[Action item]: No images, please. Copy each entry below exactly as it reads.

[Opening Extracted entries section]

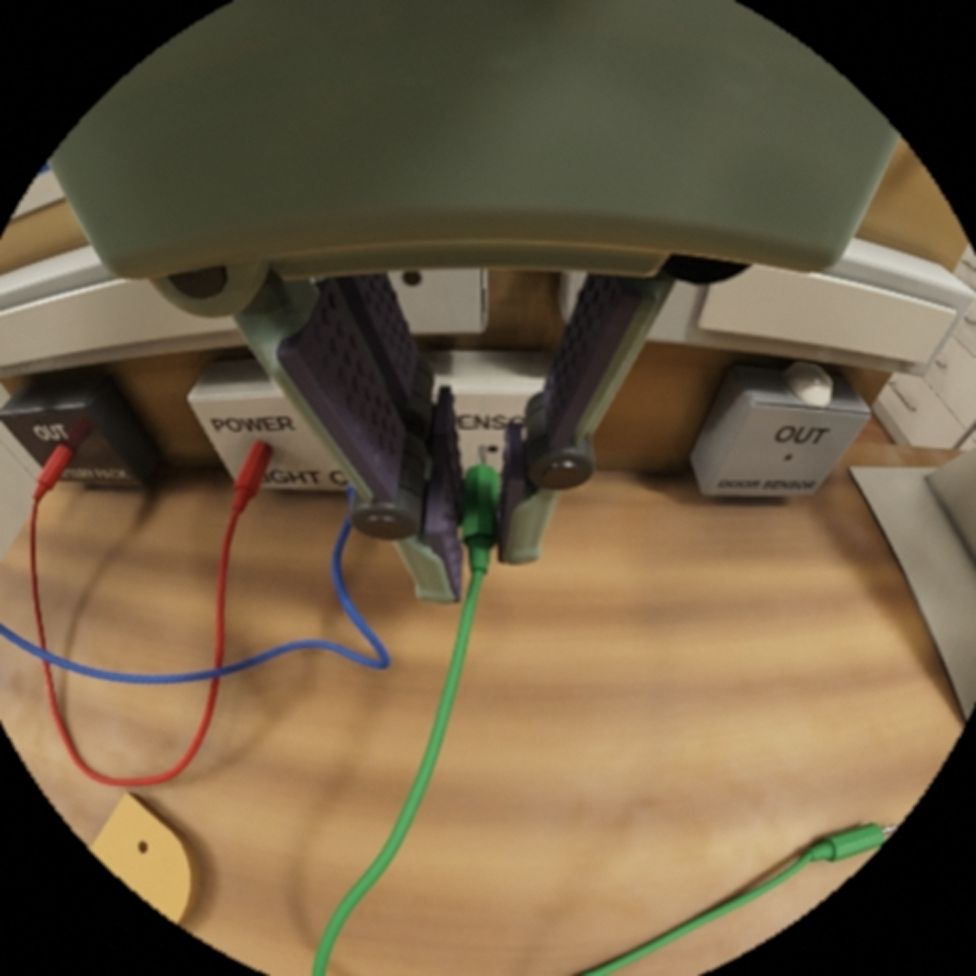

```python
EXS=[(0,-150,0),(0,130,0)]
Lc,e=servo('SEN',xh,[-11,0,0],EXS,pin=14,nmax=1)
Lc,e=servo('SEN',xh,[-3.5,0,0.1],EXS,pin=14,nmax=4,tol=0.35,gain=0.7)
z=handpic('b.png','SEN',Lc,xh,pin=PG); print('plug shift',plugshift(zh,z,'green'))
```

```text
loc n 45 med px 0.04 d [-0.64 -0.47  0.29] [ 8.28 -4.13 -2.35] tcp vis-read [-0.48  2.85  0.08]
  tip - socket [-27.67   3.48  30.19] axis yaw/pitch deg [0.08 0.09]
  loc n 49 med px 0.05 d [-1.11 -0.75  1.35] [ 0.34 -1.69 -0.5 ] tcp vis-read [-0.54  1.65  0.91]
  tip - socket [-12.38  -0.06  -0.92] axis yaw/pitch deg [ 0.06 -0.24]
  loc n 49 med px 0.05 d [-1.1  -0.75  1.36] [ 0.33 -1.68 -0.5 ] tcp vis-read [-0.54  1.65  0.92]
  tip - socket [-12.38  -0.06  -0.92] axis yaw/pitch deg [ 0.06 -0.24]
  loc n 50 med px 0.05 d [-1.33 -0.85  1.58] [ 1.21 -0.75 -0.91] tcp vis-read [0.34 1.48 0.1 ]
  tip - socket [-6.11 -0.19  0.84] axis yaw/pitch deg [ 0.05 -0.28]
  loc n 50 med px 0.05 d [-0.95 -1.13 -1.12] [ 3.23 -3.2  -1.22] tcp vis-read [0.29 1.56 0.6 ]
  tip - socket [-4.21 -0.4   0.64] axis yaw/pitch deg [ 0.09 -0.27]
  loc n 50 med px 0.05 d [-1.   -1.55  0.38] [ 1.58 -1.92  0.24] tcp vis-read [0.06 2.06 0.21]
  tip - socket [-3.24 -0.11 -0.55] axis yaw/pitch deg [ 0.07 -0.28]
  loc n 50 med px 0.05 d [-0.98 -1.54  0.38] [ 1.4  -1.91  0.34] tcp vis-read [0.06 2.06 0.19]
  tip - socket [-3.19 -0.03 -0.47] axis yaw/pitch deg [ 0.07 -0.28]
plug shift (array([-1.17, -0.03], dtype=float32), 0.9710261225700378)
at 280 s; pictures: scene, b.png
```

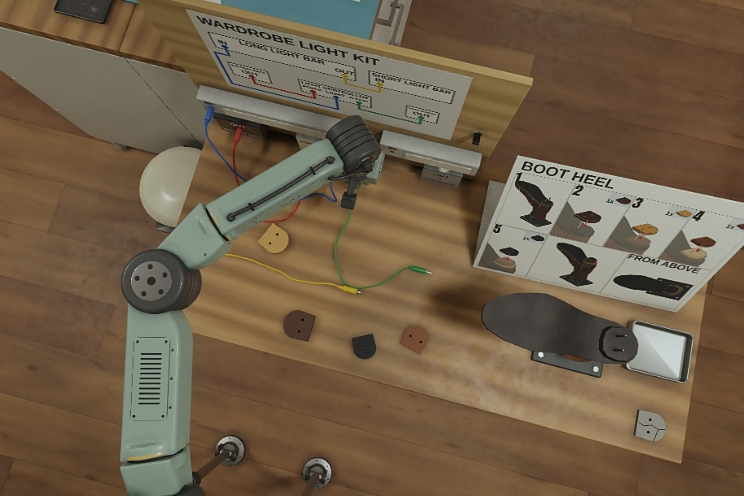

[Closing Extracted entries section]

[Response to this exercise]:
```python
EXS=[(0,-150,0),(0,130,0)]
Lc,e=servo('SEN',xh,[-11,0,0],EXS,pin=14,nmax=1)
Lc,e=servo('SEN',xh,[-3.5,0,0.1],EXS,pin=14,nmax=4,tol=0.35,gain=0.7)
z=handpic('b.png','SEN',Lc,xh,pin=PG); print('plug shift',plugshift(zh,z,'green'))
```

```text
loc n 45 med px 0.04 d [-0.64 -0.47  0.29] [ 8.28 -4.13 -2.35] tcp vis-read [-0.48  2.85  0.08]
  tip - socket [-27.67   3.48  30.19] axis yaw/pitch deg [0.08 0.09]
  loc n 49 med px 0.05 d [-1.11 -0.75  1.35] [ 0.34 -1.69 -0.5 ] tcp vis-read [-0.54  1.65  0.91]
  tip - socket [-12.38  -0.06  -0.92] axis yaw/pitch deg [ 0.06 -0.24]
  loc n 49 med px 0.05 d [-1.1  -0.75  1.36] [ 0.33 -1.68 -0.5 ] tcp vis-read [-0.54  1.65  0.92]
  tip - socket [-12.38  -0.06  -0.92] axis yaw/pitch deg [ 0.06 -0.24]
  loc n 50 med px 0.05 d [-1.33 -0.85  1.58] [ 1.21 -0.75 -0.91] tcp vis-read [0.34 1.48 0.1 ]
  tip - socket [-6.11 -0.19  0.84] axis yaw/pitch deg [ 0.05 -0.28]
  loc n 50 med px 0.05 d [-0.95 -1.13 -1.12] [ 3.23 -3.2  -1.22] tcp vis-read [0.29 1.56 0.6 ]
  tip - socket [-4.21 -0.4   0.64] axis yaw/pitch deg [ 0.09 -0.27]
  loc n 50 med px 0.05 d [-1.   -1.55  0.38] [ 1.58 -1.92  0.24] tcp vis-read [0.06 2.06 0.21]
  tip - socket [-3.24 -0.11 -0.55] axis yaw/pitch deg [ 0.07 -0.28]
  loc n 50 med px 0.05 d [-0.98 -1.54  0.38] [ 1.4  -1.91  0.34] tcp vis-read [0.06 2.06 0.19]
  tip - socket [-3.19 -0.03 -0.47] axis yaw/pitch deg [ 0.07 -0.28]
plug shift (array([-1.17, -0.03], dtype=float32), 0.9710261225700378)
at 280 s; pictures: scene, b.png
```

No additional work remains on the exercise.